The problem "Pow(x, n)" on LeetCode (Problem Number: 50) requires us to implement a function that calculates x raised to the power n, i.e., x^n. Given two numbers, a double x and an integer n, we need to find the result efficiently.

The function signature:

double myPow(double x, int n);

public double myPow(double x, int n);

Understanding the Problem

The task is to compute the power function without using direct power computations like pow(x, n). Additionally, the solution must handle both positive and negative exponents due to integer n, including the edge cases such as n being zero or extremely large.

Examples:

  • myPow(2.0, 10) returns 1024.0
  • myPow(2.1, 3) returns 9.261
  • myPow(2.0, -2) returns 0.25

The challenge lies in efficiently handling both large values of n and negative powers, ensuring robust handling of possible integer overflow cases.

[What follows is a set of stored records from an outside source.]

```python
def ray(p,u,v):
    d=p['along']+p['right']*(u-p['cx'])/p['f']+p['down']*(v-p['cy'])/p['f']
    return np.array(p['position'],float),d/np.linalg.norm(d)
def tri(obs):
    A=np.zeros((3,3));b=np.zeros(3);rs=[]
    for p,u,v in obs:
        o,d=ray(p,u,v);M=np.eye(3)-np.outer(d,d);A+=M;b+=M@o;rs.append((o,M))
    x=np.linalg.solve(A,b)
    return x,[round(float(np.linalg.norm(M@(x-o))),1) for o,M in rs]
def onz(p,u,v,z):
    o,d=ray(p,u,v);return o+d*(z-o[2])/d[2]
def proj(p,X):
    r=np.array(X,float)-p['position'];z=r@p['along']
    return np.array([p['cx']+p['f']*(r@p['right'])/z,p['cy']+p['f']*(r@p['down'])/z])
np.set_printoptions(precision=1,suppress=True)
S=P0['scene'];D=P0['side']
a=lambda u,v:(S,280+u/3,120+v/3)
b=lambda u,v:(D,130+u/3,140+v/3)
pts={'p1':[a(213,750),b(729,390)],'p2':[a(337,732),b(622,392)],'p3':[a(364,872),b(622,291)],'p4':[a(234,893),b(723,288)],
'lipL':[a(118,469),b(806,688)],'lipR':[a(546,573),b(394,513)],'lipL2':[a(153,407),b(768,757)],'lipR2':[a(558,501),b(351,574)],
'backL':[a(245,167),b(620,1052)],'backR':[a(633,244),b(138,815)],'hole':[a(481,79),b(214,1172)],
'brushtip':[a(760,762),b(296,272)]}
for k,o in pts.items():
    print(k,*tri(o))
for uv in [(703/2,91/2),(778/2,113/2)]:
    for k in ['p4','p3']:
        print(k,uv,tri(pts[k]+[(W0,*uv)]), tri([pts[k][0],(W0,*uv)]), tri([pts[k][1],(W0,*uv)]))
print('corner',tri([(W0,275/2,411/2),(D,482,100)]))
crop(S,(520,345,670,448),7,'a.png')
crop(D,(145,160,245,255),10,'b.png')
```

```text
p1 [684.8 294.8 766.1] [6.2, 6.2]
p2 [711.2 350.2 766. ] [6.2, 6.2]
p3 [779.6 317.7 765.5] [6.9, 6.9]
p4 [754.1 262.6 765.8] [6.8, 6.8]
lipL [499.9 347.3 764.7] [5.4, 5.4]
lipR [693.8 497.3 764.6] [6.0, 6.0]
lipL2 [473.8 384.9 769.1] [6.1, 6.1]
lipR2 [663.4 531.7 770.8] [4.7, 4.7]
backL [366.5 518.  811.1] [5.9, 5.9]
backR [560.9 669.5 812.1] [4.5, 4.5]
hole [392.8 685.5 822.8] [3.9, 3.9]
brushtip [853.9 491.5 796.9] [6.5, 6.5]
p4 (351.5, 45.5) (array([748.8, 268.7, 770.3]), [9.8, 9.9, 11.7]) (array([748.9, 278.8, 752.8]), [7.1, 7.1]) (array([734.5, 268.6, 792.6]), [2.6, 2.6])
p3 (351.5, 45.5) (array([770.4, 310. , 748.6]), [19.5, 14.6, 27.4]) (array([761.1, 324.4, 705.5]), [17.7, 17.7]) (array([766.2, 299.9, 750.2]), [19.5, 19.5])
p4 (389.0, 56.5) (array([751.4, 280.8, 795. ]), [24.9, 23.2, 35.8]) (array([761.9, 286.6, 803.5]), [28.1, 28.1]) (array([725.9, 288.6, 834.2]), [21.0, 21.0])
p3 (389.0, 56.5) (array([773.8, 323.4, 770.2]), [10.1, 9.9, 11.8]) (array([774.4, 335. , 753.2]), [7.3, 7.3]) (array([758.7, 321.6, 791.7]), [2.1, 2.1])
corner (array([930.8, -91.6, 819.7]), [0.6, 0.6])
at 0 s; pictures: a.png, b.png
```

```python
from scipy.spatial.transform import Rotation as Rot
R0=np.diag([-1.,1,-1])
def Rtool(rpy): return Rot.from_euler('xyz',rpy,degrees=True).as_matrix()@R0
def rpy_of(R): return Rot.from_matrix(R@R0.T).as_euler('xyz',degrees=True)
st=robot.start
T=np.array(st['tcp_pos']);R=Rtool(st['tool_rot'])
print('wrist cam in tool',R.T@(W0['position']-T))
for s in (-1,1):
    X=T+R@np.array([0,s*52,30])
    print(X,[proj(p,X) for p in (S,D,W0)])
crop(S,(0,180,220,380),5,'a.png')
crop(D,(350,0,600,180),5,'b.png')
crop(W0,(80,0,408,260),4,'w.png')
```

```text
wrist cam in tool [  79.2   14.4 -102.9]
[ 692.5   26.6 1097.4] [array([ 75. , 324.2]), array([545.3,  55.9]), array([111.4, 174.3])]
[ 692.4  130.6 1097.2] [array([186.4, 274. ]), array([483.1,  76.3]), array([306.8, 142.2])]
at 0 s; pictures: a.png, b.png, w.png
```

Key DSA Concepts and Theory

Exponentiation by Squaring

This problem revolves around the concept of exponentiation by squaring, which is an optimization technique to compute power of a number in logarithmic time, i.e., O(log n).

Theory:

  • Basic case: x^0 = 1
  • Recursive case for even n: x^n = (x^(n/2)) * (x^(n/2))
  • Recursive case for odd n: x^n = x * (x^(n//2)) * (x^(n//2))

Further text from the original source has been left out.